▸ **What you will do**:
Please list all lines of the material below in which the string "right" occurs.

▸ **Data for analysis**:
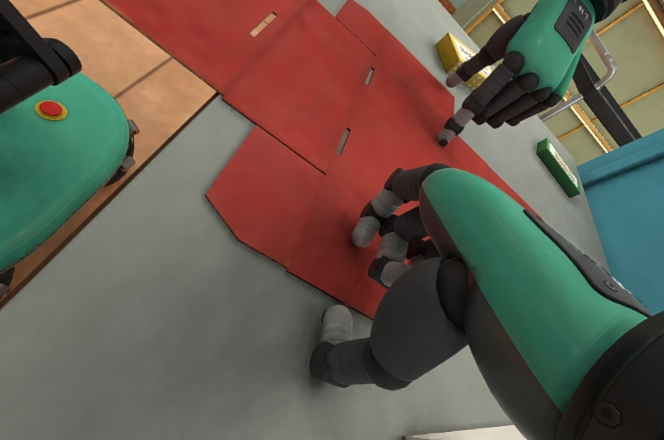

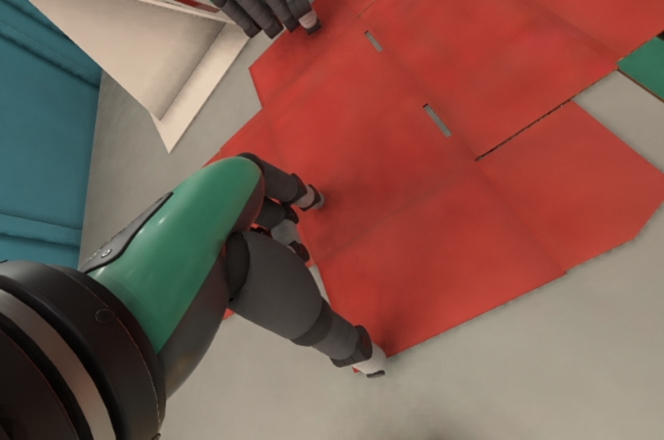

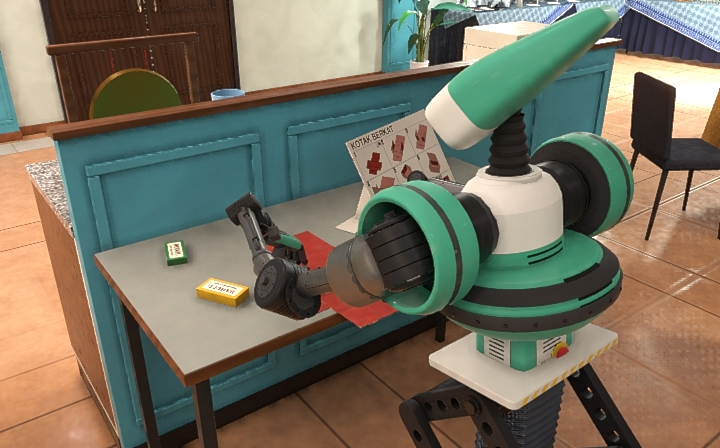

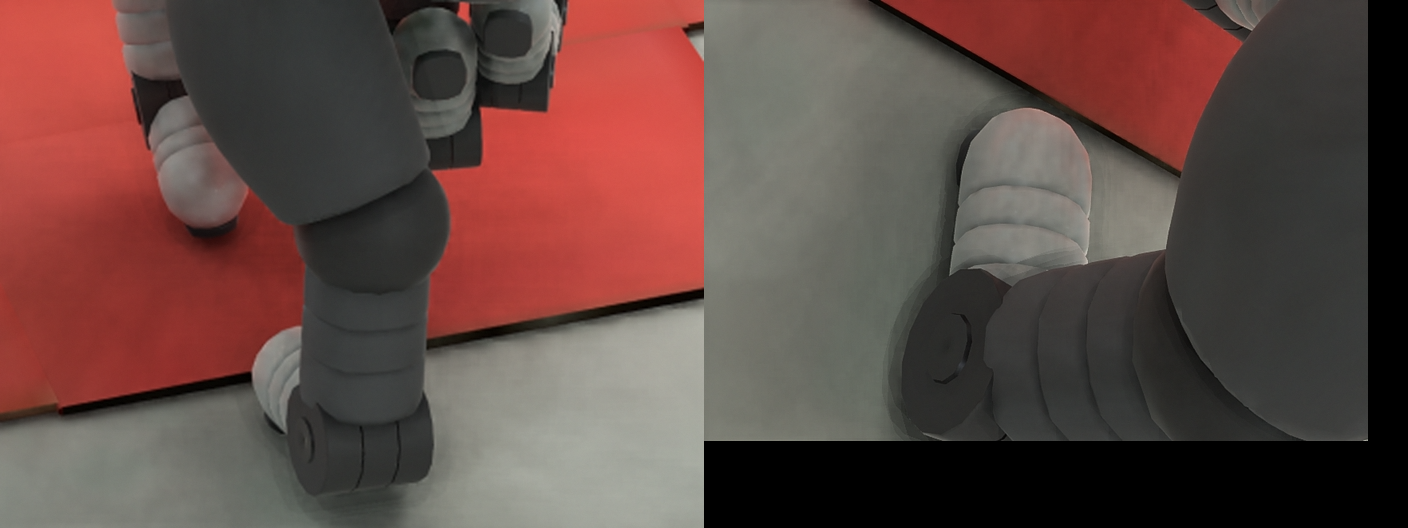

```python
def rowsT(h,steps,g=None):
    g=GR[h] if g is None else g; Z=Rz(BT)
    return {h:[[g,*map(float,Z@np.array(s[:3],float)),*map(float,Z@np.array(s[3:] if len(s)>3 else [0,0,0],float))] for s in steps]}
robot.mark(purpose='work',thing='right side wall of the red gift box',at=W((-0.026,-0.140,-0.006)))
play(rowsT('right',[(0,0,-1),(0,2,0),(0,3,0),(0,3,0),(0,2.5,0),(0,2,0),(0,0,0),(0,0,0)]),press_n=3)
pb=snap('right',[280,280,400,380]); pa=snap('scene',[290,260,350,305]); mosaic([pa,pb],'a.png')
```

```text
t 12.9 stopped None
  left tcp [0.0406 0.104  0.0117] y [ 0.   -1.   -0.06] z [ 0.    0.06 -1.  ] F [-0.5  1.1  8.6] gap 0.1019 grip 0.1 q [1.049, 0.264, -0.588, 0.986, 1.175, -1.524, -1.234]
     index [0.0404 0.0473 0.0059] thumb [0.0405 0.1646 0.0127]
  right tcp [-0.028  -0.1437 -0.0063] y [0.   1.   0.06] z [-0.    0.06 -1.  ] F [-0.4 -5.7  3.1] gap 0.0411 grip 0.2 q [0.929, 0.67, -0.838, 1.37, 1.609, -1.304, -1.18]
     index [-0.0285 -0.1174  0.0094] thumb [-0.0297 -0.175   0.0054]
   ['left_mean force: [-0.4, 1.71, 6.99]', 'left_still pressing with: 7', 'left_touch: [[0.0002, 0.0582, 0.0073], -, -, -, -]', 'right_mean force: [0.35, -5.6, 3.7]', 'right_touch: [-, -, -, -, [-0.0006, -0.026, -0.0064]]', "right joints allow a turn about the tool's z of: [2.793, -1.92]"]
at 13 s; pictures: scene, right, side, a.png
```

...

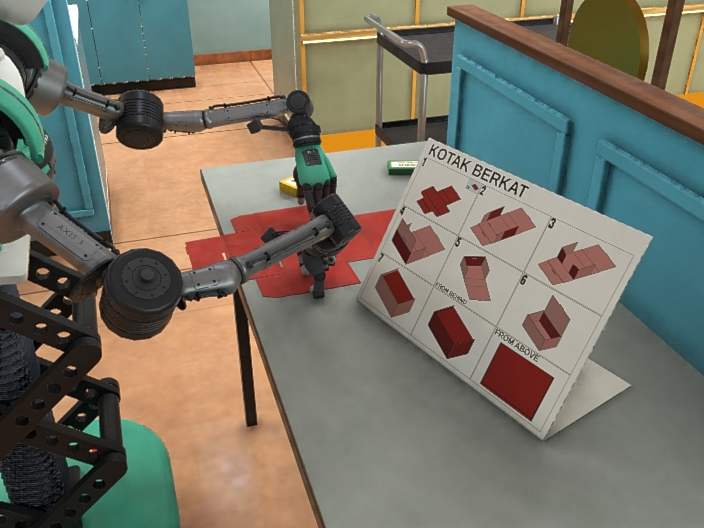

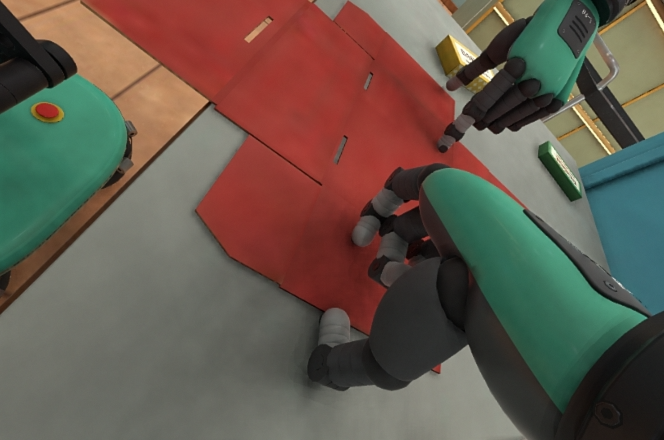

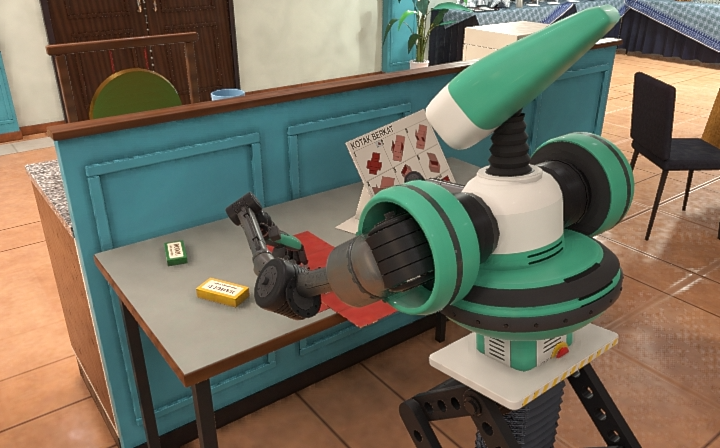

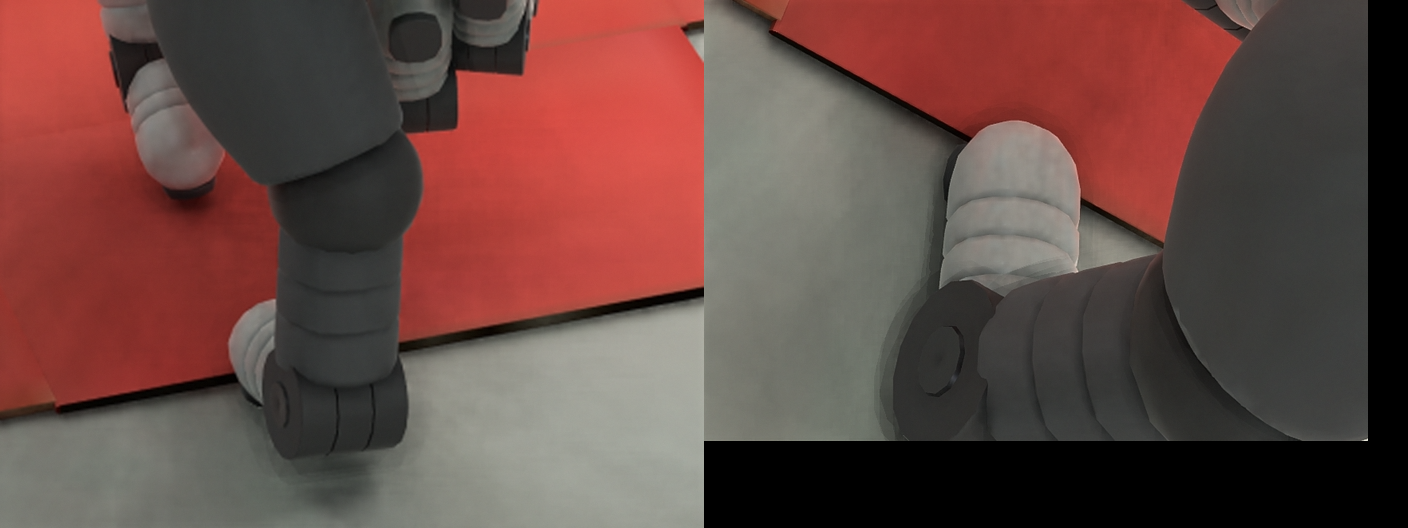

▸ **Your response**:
robot.mark(purpose='work',thing='right side wall of the red gift box',at=W((-0.026,-0.140,-0.006)))
play(rowsT('right',[(0,0,-1),(0,2,0),(0,3,0),(0,3,0),(0,2.5,0),(0,2,0),(0,0,0),(0,0,0)]),press_n=3)
pb=snap('right',[280,280,400,380]); pa=snap('scene',[290,260,350,305]); mosaic([pa,pb],'a.png')
  right tcp [-0.028  -0.1437 -0.0063] y [0.   1.   0.06] z [-0.    0.06 -1.  ] F [-0.4 -5.7  3.1] gap 0.0411 grip 0.2 q [0.929, 0.67, -0.838, 1.37, 1.609, -1.304, -1.18]
   ['left_mean force: [-0.4, 1.71, 6.99]', 'left_still pressing with: 7', 'left_touch: [[0.0002, 0.0582, 0.0073], -, -, -, -]', 'right_mean force: [0.35, -5.6, 3.7]', 'right_touch: [-, -, -, -, [-0.0006, -0.026, -0.0064]]', "right joints allow a turn about the tool's z of: [2.793, -1.92]"]
at 13 s; pictures: scene, right, side, a.png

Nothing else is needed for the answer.